Ainda sobre Agricultura e Turismo

por Agricultando, em 28.01.24

Este texto foi publicado no Diário de Notícias, no dia 28 de Janeiro de 2024.

Este "Agricultando" é o 84.º texto da terceira série de textos iniciada a 26 de Fevereiro de 2017. Atingimos assim os sete anos de publicação mensal ininterrupta no que se refere a este conjunto de artigos, recordando que o primeiro "Agricultando" da primeira série de textos foi publicado nas páginas deste centenário matutino a 9 de Setembro de 2007, a caminho, portanto, dos 17 anos. Confesso que há meses em que o tema do "Agricultando" é escolhido quase de imediato, mas num ou noutro mês, a eleição do assunto a redigir, afigura-se mais difícil. Vai daí, para procurar inspiração, consultei os escritos da presente série e alguns da segunda série de textos publicada entre 30 de Janeiro de 2011 e 29 de Janeiro de 2017. Foi desse modo que resolvi recuperar uma ideia exposta neste espaço em Abril de 2016 e em Junho de 2017, e que se trata no fundo de uma adaptação do que é feito por parte do Governo Regional, a nível da distinção ambiental dos estabelecimentos hoteleiros e da restauração, mas diferenciando desta vez aqueles que apoiam a produção agrícola regional. Há uma Portaria com o número 6/2009 de 26 de Janeiro da então Secretaria Regional do Turismo e Transportes, alterada posteriormente pela Portaria número 20/2013 de 14 de Março, que criou um distintivo turístico de qualidade ambiental designado por "Estabelecimento Amigo do Ambiente". Desde esse tempo, e em traços gerais, pretendeu-se promover a qualificação ambiental da oferta turística, reconhecer e fomentar as boas práticas ambientais das empresas do sector turístico da Região, nomeadamente hotéis, restaurantes, empresas de animação turística e agências de viagens. Com o intuito de escolher o melhor dos melhores, instituiu-se três tipos de insígnias: "Amigo do Ambiente – Excelência", "Aliado do Ambiente – Ouro" e "Atitude Ambiental – Prata". As candidaturas apresentadas em formato de questionário são apreciadas por parâmetros como a integração nas vertentes natural e social, os recursos energéticos e hídricos, a gestão ambiental e inovação, os serviços (que abrangem a questão dos hortofrutícolas locais e seus derivados convencionais e biológicos, mas de uma forma breve) e a formação, que depois de aprovadas em função da percentagem de respostas positivas por uma Comissão de Avaliação, os supracitados distintivos são atribuídos pelo Secretário Regional da tutela (actual Secretaria Regional de Turismo e Cultura – SRTC) e têm uma validade de quatro anos.

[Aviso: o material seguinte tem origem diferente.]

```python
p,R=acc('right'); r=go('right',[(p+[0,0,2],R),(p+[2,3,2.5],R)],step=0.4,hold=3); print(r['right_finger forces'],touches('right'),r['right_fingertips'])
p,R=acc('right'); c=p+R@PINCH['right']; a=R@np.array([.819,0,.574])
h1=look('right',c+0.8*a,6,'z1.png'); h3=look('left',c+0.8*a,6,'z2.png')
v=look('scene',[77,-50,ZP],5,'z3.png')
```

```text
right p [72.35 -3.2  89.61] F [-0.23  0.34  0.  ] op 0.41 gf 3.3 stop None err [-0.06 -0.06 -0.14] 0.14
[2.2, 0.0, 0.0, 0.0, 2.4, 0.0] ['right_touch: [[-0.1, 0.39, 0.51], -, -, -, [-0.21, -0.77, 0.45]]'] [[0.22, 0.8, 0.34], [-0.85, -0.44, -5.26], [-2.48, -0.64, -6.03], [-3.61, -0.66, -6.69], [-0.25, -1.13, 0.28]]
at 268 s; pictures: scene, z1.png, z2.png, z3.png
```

Como escrevi no artigo anterior, é indiscutível a importância que a Agricultura madeirense tem no sector do turismo, nomeadamente na paisagem insular única e bela, e na hotelaria e restauração, pois a gastronomia regional ali servida só será autêntica se os hortofrutícolas e derivados locais fizerem parte. Os hotéis e restaurantes que têm a preocupação diária de comprar os produtos da terra regionais deveriam ser distinguidos e devidamente identificados, um pouco à semelhança daquilo que se faz na área ambiental, como foi antes referido. Porque a agricultura contribui igualmente para o bom ambiente que o turista procura. Ora, ajustando o que já existe na área do ambiente, uma maneira de promover, reconhecer e fomentar a utilização dos nossos produtos agrícolas e seus derivados nos hotéis e restaurantes, seria a elaboração de uma portaria conjunta entre a SRTC e a Secretaria Regional de Agricultura e Ambiente que criasse um distintivo turístico de qualidade agrícola que se poderia possivelmente chamar de ‘Estabelecimento Amigo da Agricultura Madeirense’. Para galardoar aqueles que fazem questão de apostar no que é de cá, haveria três insígnias: "Amigo da Agricultura Madeirense – Excelência", "Aliado da Agricultura Madeirense – Ouro" e "Defensor da Agricultura Madeirense – Prata". Os parâmetros de avaliação poderiam ser a integração nas vertentes agrícola e social, a gestão dos produtos agrícolas e derivados adquiridos localmente ao longo do ano quantificados através de percentagens por comparação com os importados, os serviços e a formação, entre outros, com metodologia semelhante de classificação que constam nas Portarias de 2009 e 2013 atrás mencionadas, adequadas à componente agrícola. Aqui fica mais um contributo para dinamizar a médio e longo prazos a produção agrícola do Arquipélago da Madeira, criando riqueza e fixando populações nas zonas rurais, melhorando a oferta gastronómica da hotelaria e restauração, tornando-a mais genuína!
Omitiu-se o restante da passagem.